I had an enlightening experience at the Tenikwa Wildlife Awareness and Rehabilitation Centre located outside Plettenberg Bay, where we witnessed various indigenous wild cats of South Africa in close proximity. Tenikwa aims to educate its visitors on the challenges and threats faced by the indigenous wild cats of South Africa, and to rehabilitate rescued animals so that they are ready to be released back to their homes.
We had the pleasure of being received by Tenikwa’s Marketing Manager, Steven. He shared with us that Tenikwa started off as a rehabilitation centre for birds in 2002. Over the years, there has been a surge in demand for wildlife rehabilitation in the area because people increasingly moved from the inland cities to the coatal towns, thus leading to human and animal conflict.

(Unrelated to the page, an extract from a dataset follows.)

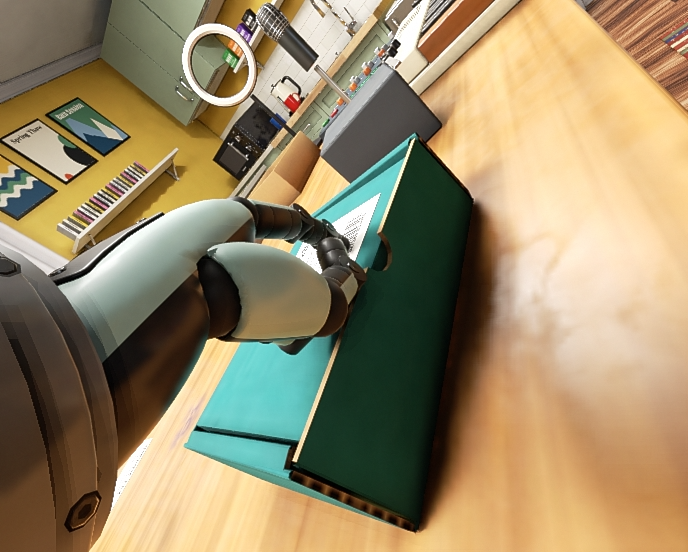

In order to accommodate the burgeoning human population, deforestation and bushmeat hunting have become prevalent in formerly remote areas. Forests are cleared for agricultural use and commercial resource extraction is intensified to fuel human activity. As such, humans are encroaching on the natural habitats of wild cats such as caracals, leopards, and cheetahs.

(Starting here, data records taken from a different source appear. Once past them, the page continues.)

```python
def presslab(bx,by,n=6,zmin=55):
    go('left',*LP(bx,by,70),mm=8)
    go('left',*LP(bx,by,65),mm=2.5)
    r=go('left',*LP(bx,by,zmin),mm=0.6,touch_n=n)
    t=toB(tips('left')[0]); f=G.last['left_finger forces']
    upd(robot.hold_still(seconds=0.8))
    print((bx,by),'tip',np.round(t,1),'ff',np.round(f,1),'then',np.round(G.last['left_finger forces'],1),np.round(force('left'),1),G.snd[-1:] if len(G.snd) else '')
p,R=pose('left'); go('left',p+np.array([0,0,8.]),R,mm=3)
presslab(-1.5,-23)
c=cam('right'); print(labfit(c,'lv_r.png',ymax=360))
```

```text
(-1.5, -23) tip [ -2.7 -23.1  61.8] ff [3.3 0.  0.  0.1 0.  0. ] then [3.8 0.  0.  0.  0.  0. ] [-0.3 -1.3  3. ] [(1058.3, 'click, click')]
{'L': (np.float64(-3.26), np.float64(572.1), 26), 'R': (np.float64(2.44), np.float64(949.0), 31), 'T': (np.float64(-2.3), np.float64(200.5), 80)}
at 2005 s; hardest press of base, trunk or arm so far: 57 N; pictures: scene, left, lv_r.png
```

Questioning culling’s effectiveness in protecting livestock
Unfortunately, there is a serious lack of understanding that wildlife has been severely affected by human settlement and activity. People mainly believe in the converse, complaining that their safety and activity are compromised by wildlife coming into human spaces. Stephen shared with me the disturbing threats that the beautiful caracals (Caracal caracal) face. Farmers have reported that caracals have been attacking their livestocks. In response, these farmers set traps to catch the caracals, either to kill them or sell them off as exotic pets. The logic that eliminating livestock-killing animals prevents livestock loss makes intuitive sense.

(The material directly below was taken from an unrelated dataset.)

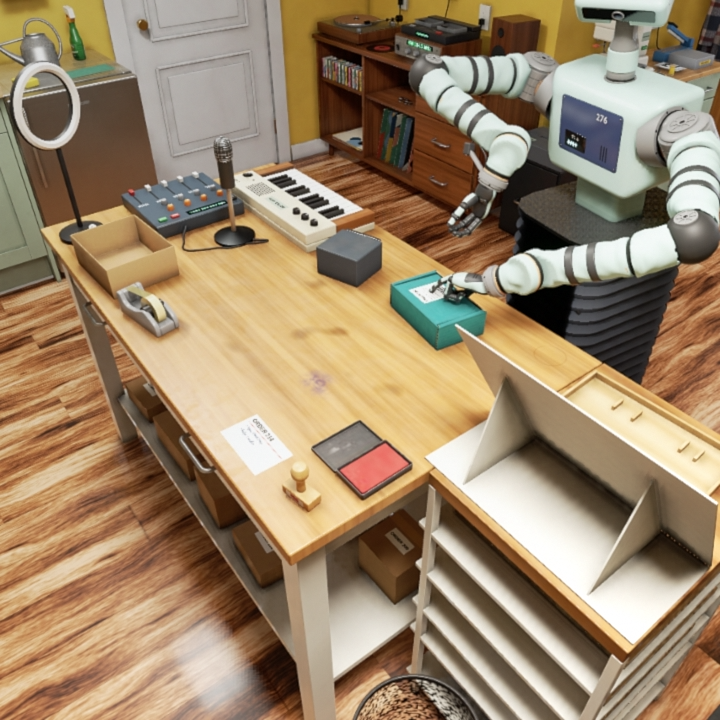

However, such logic is not supported with scientific evidence. In fact, numerous studies have shown that culling caracals has the contrary effect. One study by Alex Bailey and Beatrice Conradie (2013) reported that caracal culling “increase[s] the next year’s livestock losses at the farm level” (p. 13), making culling programmes ineffective in resolving predator problems. A plausible ecological explanation is predator populations have a compensatory mechanism, in which “vacant territories are repopulated by dispersing juveniles, who fight fiercely and breed rapidly in an attempt to gain a territorial foothold” (p. 14). As such, predators like caracals end up repopulating to their original numbers or even more. Another study by Conradie and Jenifer Piesse (2013) similarly reports that blanket culling has a negative impact on farmers’ interests. It is thus important that farmers recognize the ineffectiveness of blanket culling when it comes to protecting their livestock.
Offering alternative strategies
It is not enough to raise awareness of culling’s ineffectiveness in terms of managing livestock loss. Farmers will continue to face the problem and insist on culling if nothing else proves helpful. Thus, they need to be trained and educated about alternative methods that have proven to resolve such human-animal conflict more effectively. Livestock guard dogs are one such alternative. Findings from an experiment done between 1994 and 2002 showed the use of livestock guard dogs on Namibian farms led to a decrease in stock loss (Marker, Dickman & Schumann, 2005, p. 30).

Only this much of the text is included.